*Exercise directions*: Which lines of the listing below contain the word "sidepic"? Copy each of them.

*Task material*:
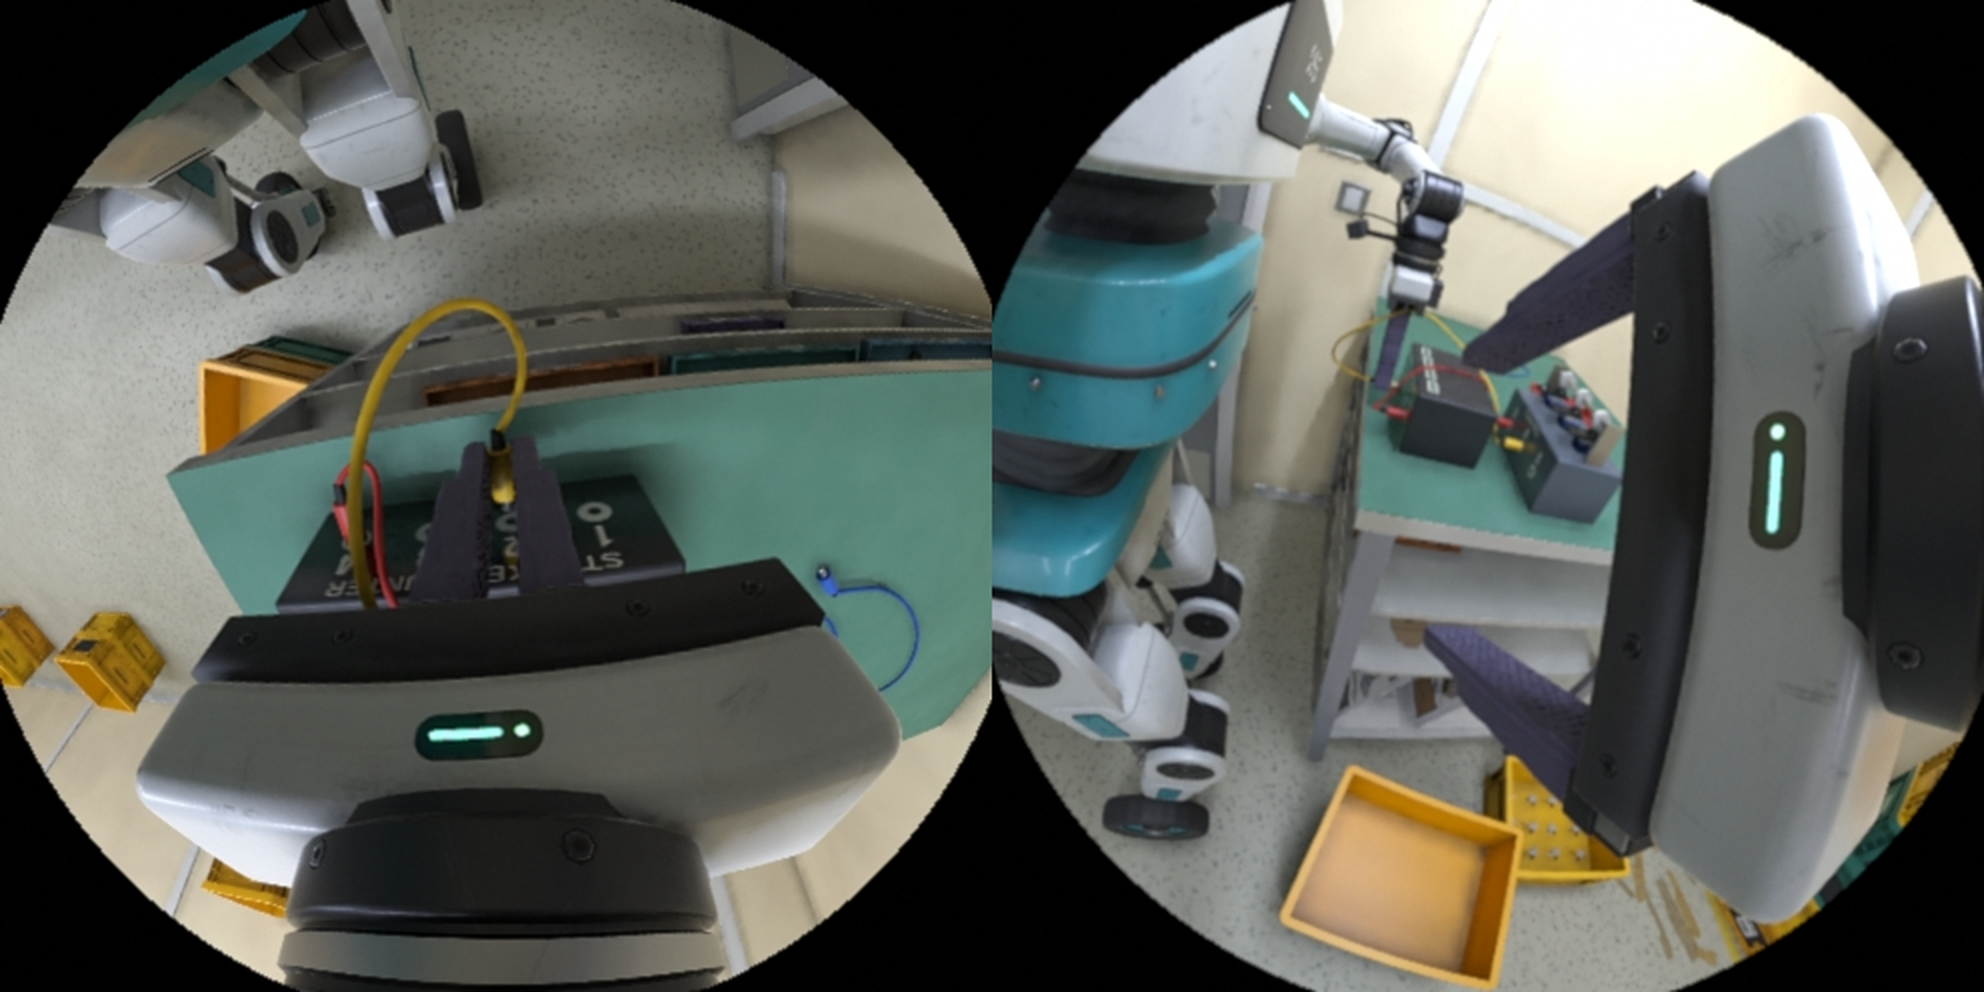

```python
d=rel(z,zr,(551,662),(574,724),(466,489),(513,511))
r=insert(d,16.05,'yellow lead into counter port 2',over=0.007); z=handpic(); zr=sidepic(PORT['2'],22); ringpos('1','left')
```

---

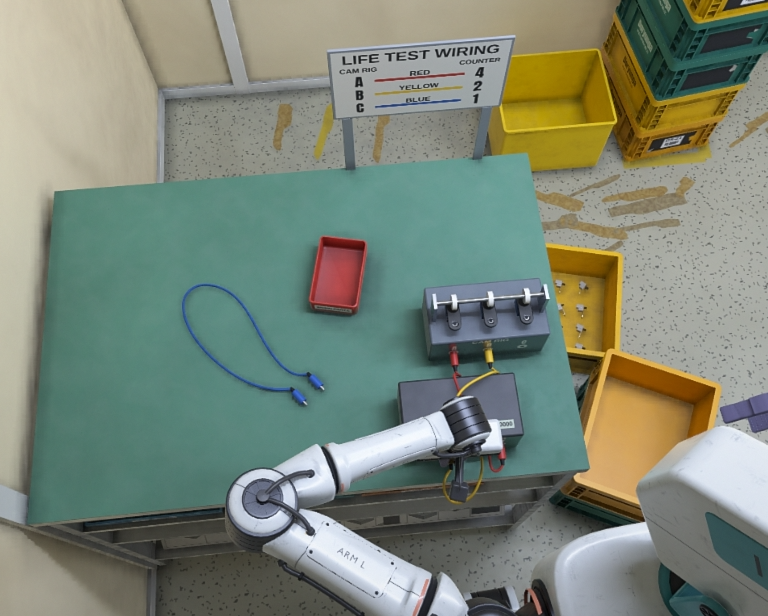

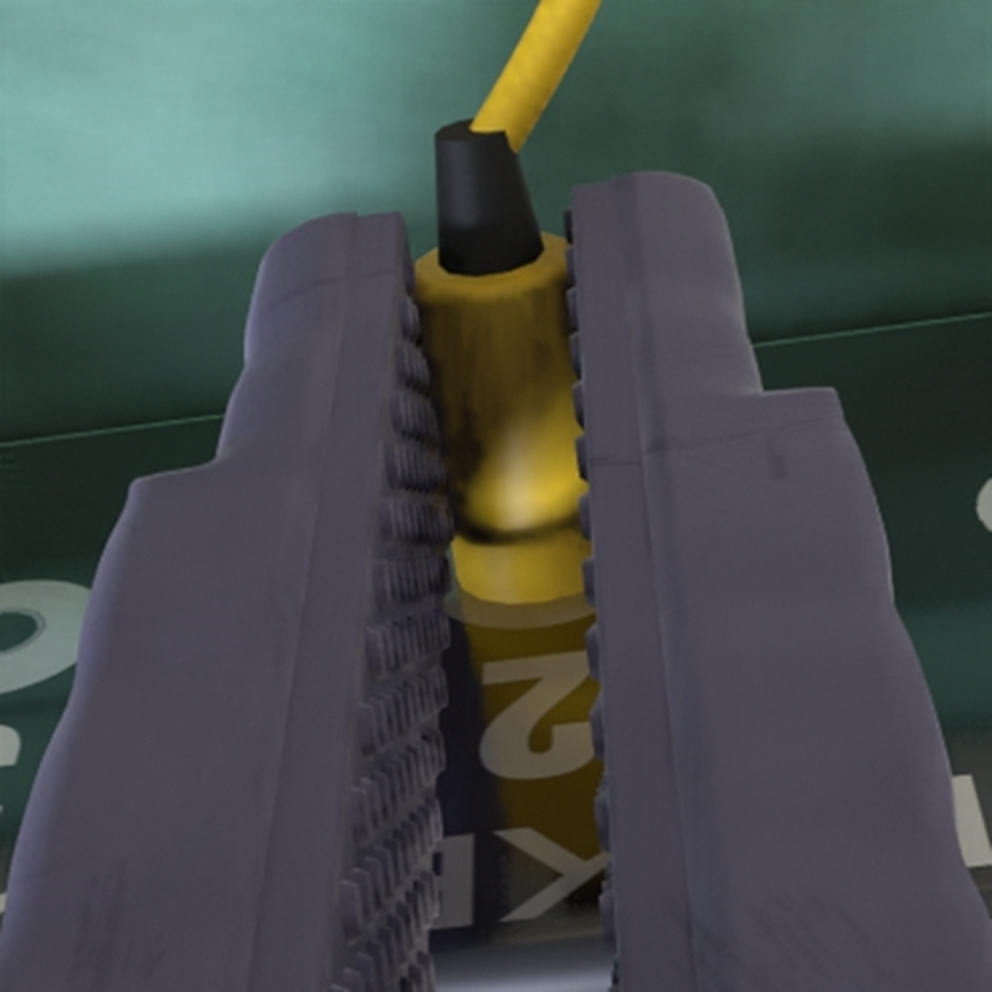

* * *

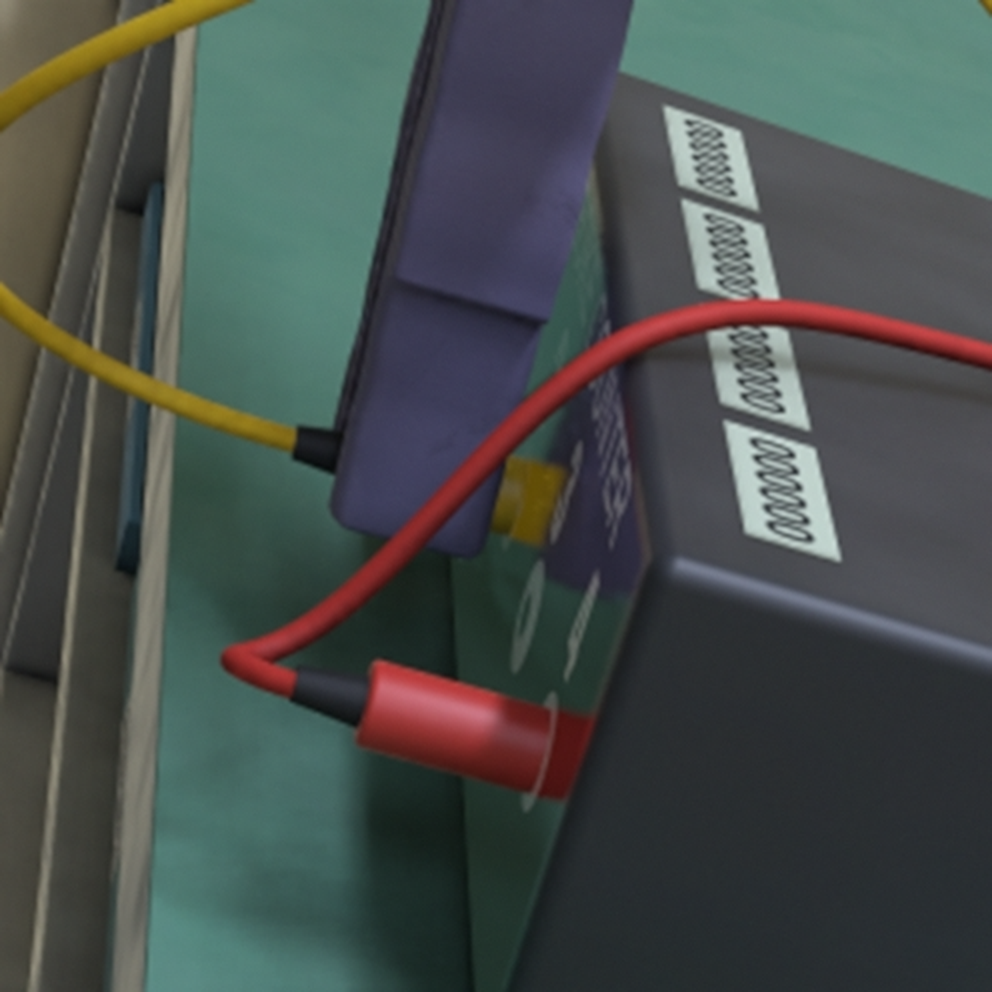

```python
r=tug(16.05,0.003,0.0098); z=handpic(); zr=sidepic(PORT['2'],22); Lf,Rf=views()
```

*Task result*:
r=insert(d,16.05,'yellow lead into counter port 2',over=0.007); z=handpic(); zr=sidepic(PORT['2'],22); ringpos('1','left')
r=tug(16.05,0.003,0.0098); z=handpic(); zr=sidepic(PORT['2'],22); Lf,Rf=views()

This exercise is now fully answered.